The one significant difference between the facts in County of Lancaster and Tressler and the facts in the case now before us, is that the interest at issue here was not generated by the umbrella entity, i.e., LSS. As we have noted, the income here came from a trust apparently managed by a bank where the donor's specific intent in setting up the trust was to benefit Petitioner. Cf. Odd Fellows Home of Pennsylvania v. Department of Public Welfare, 56 Pa. Commw. 115, 424 A.2d 961 (1981) (income generated from segregated funds established by entity's corporate by-laws does not qualify as restricted gift by donor).
In reversing the order of the OHA, DPW gave as its sole reason therefor the fear that if the decision of the OHA prevailed,
[A] home office which operates one or more facilities could generate a substantial amount of interest income while continually allowing its facilities to operate at a loss. . . . [T]he public interest would not be served by allowing the home office to shield a substantial amount of interest income thereby increasing the cost of the Medical Assistance Program.

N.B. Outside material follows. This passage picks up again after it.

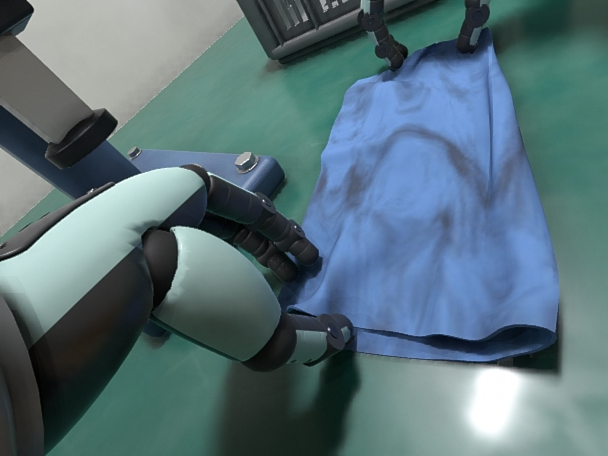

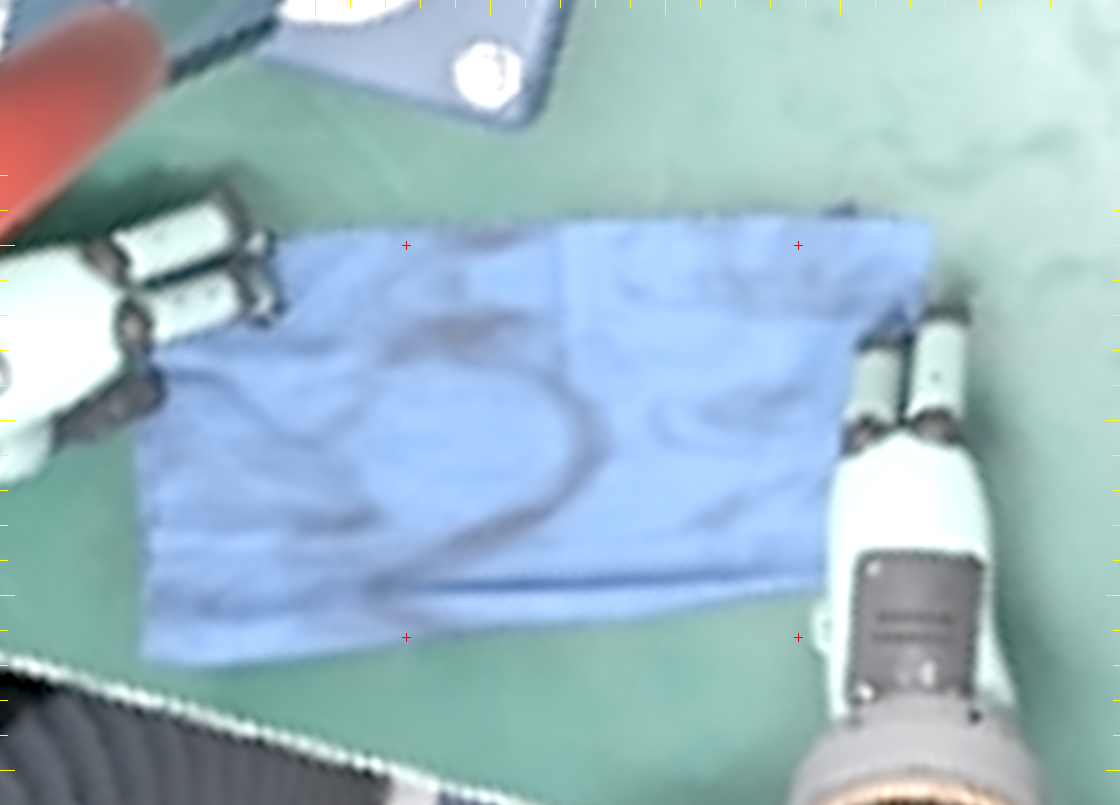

DPW's final order does not dispute any findings made by the hearing officer, which findings were adopted in their entirety by the OHA. The result feared by DPW may in fact occur, but if Petitioner's action has conformed with DPW's own regulation, we will not invalidate that action solely because of the result which DPW fears may occur.
Returning then to the language of Section IV-D-10-e of the Manual, and considering our holdings in County of Lancaster and Tressler, we are satisfied that the interest at issue here was not generated by LSS nor by Petitioner but was interest from funds specifically restricted by the donor for the maintenance of what was at the time of the creation of the trust, the beginning of Spang Crest Home.

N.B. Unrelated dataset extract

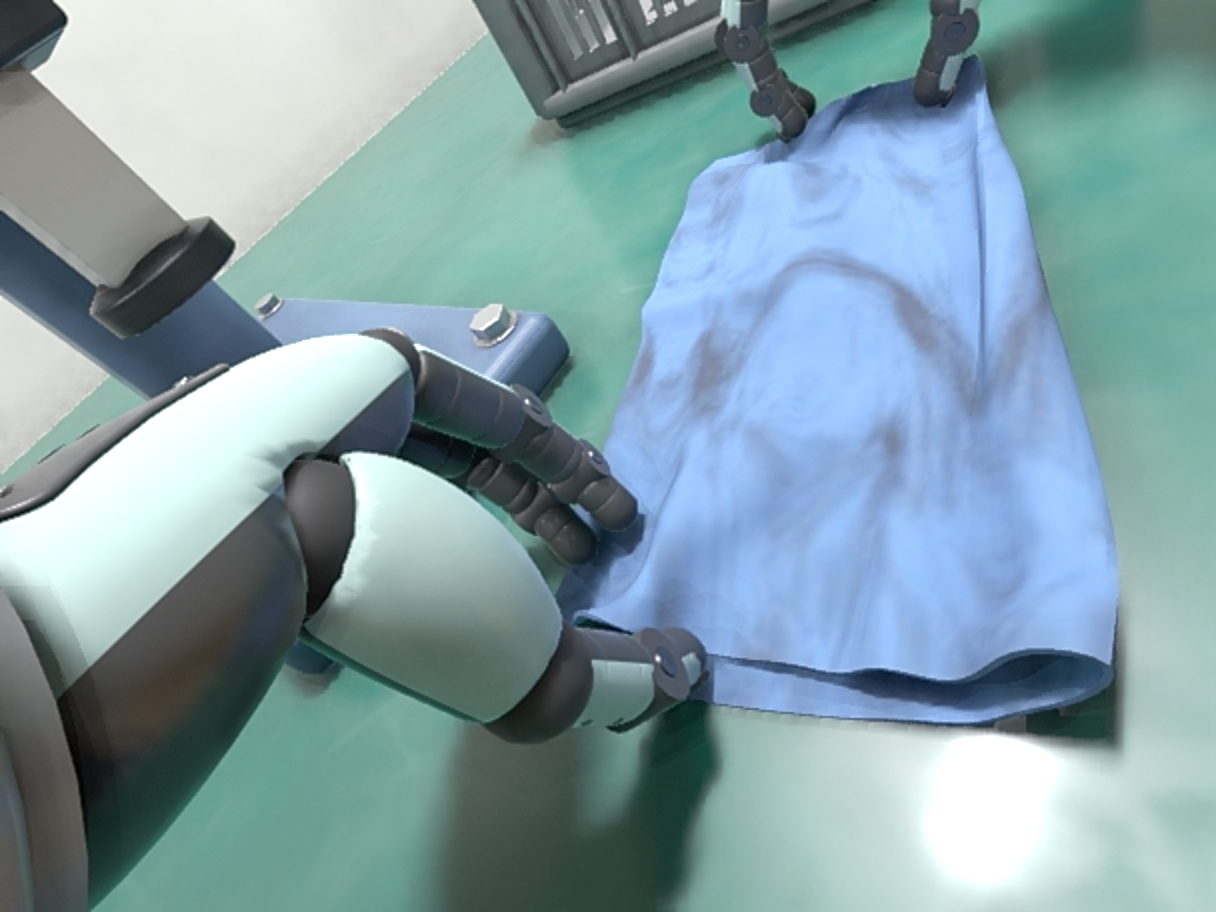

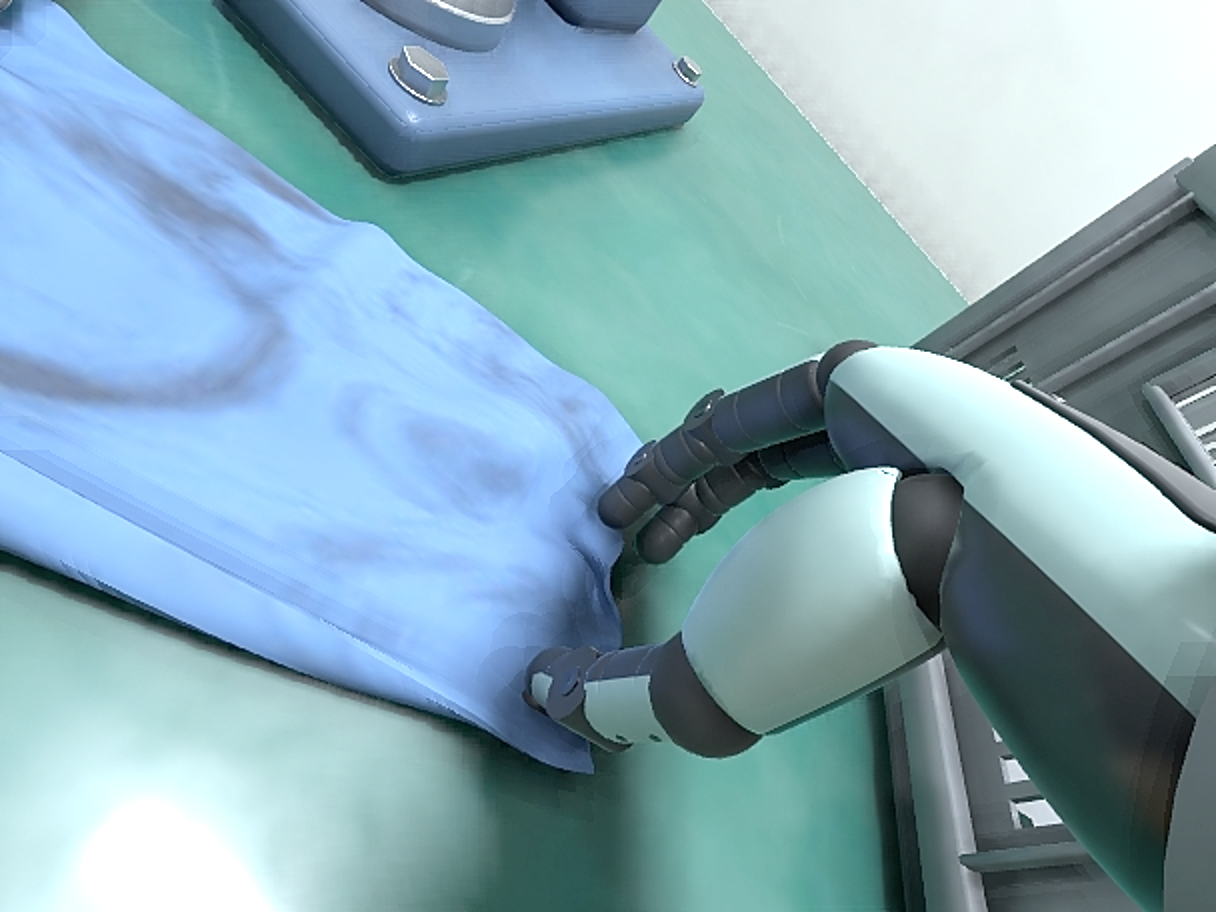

The regulation also requires that such restricted investment income will nevertheless be deemed an offset to interest expense unless it also is accounted for separately from other funds. Here, as we have noted, LSS commingles the income from the Strickler Trust and does not pass on to Petitioner, either in kind or in goods or services which can be identified as having been purchased by those funds, the exact dollar amount received from the trust. It is also true, however, that LSS can, as an accounting matter, identify exactly how much money it did receive from the trust. Since that income is accounted for by LSS on its books and is easily ascertainable for audit purposes by the DPW, we do not think the subsequent commingling of that income is fatal to Petitioner's effort to apply the restricted income exceptions set forth in Section IV-D-10-e. As we have noted, moreover, DPW did not reverse the OHA order because the funds were commingled.

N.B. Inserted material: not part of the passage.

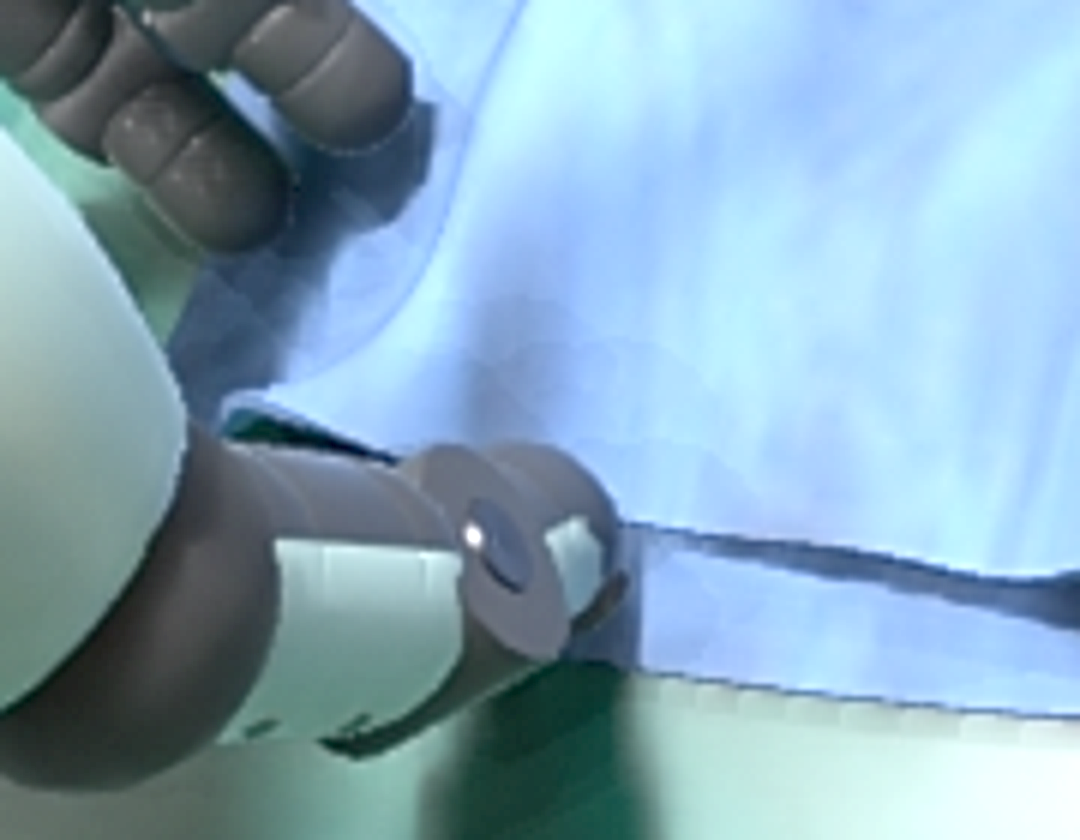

For the reasons set forth above, we conclude that the DPW order should be affirmed as to that part thereof relating to the six-month period ending December 31, 1983 but reversed as to that part thereof relating to the fiscal year ending December 31, 1982 and the six-month period ending June 30, 1983.
ORDER
The order of the Department of Public Welfare dated June 4, 1986 is reversed insofar as it reversed the Office of Hearings and Appeals order for the audit periods ending December 31, 1982 and June 30, 1983. In all other respects, said order is affirmed.